For a city in the desert, water conservation must be a way of life. But amid a prolonged megadrought that has depleted water resources across the Southwest, the need to save every drop has intensified in Southern Nevada.
Las Vegas knows the stakes are high, and it isn't gambling on Mother Nature to solve its water problems.
Instead, the city is betting on extreme water-saving measures to keep the taps flowing. Here's how it intends to win.
A home with a swimming pool abuts the desert on the edge of the Las Vegas Valley.
Las Vegans are no longer allowed to build giant swimming pools or spas at single-family homes.
The Southern Nevada Water Authority says there's been a proliferation of giant pools -- some larger than 3,000 square feet -- in recent years. The new building code limits new pools to no more than 600 square feet -- a move the Las Vegas Valley Water District says will save more than 32 million gallons of water over the next decade. The average pool size in southern Nevada is 470 square feet.
The idea was to prevent people from building pools that were more like "water features" at some homes, rather than recreational swimming pools, said Bronson Mack, public outreach officer for the Water Authority, which manages water resources for 2.2 million people including Las Vegas.
"A lot of these more affluent homes, they're not even occupied year-round," Mack told CNN. "And yet they have all of this water in their backyard."
The "bathtub rings" are seen around Lake Mead, a sign of how far the water level has dropped.
Most of the Water Authority's conservation efforts focus on outdoor water. But indoor water can be recycled.
"Water that we used indoors all gets reclaimed," Mack said. "We treat that water to clean water standards, then return it to Lake Mead, our primary water source. Every gallon that we return to Lake Mead allows us to take another gallon out of the lake without counting against our limited water allocation."
According to the Water Authority, only 10% of its water comes from local groundwater. The other 90% comes from the Colorado River's Lake Mead, the largest man-made reservoir in the country, which continues to fall to record lows.
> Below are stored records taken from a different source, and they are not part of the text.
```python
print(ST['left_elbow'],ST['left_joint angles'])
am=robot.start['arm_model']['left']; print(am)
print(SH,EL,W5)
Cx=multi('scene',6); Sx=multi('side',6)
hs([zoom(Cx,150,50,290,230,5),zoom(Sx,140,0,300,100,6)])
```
In April, the Water Authority had to decommission one of the original intake valves in the lake because the water level had fallen so low.
And in August, the federal government enacted a Tier 2 shortage, which will limit the amount of water southern Nevada can pull from Lake Mead beginning in January by about 8.1 billion gallons a year.
Yet, on the Las Vegas Strip, glasses of water may still be served to restaurant customers since all that water will be recycled.
"Even if you don't drink that glass of water ... they're going to dump that down the drain, and all of that water gets reclaimed," Mack said, noting this practice began in the 1950s. "That dish is going to go through the dishwasher -- all of the dishwasher water gets reclaimed and recycled back to Lake Mead."
The Bellagio fountain is an iconic feature of Las Vegas. It can lose up to 48 gallons of water per square foot per year due to evaporation alone.
As for the Strip, the economic engine of southern Nevada, Mack said the region's resort, casino and hotel sector is not as water-wasteful as it seems, despite its reputation for excess.
Mack said it only uses 5% of the community's total water supply, while also making up its largest employment base, supporting some 40 million visitors a year.
There are also limitations on swimming pool size for the resorts based on the number of hotel rooms and guests they serve.
"We could turn on every shower and every sink in every hotel room on the Las Vegas Strip, and it wouldn't increase the amount of water we deplete from the Colorado River because all of that gets cycled back through our wastewater system, gets treated and returned to Lake Mead," Mack explained.
As for the Las Vegas strip's iconic fountains? They lose a lot of water to evaporation. According to the Water Authority, the fountain at the Bellagio is fed from a privately owned groundwater well and doesn't use water from the Colorado River. But it estimates those outdoor water features can lose 48 gallons of water per square foot a year to evaporation -- in a place where every drop counts.
The canals in the Venetian Resort recirculate their water, which does come from Colorado River. However, since the water is used indoors it can be reclaimed, Mack said.
As the climate crisis intensifies and water resources decline, the Las Vegas Valley Water District is considering a ban on all new ornamental water features at resort hotels, unless the feature is completely indoors and supplied by a privately owned water source.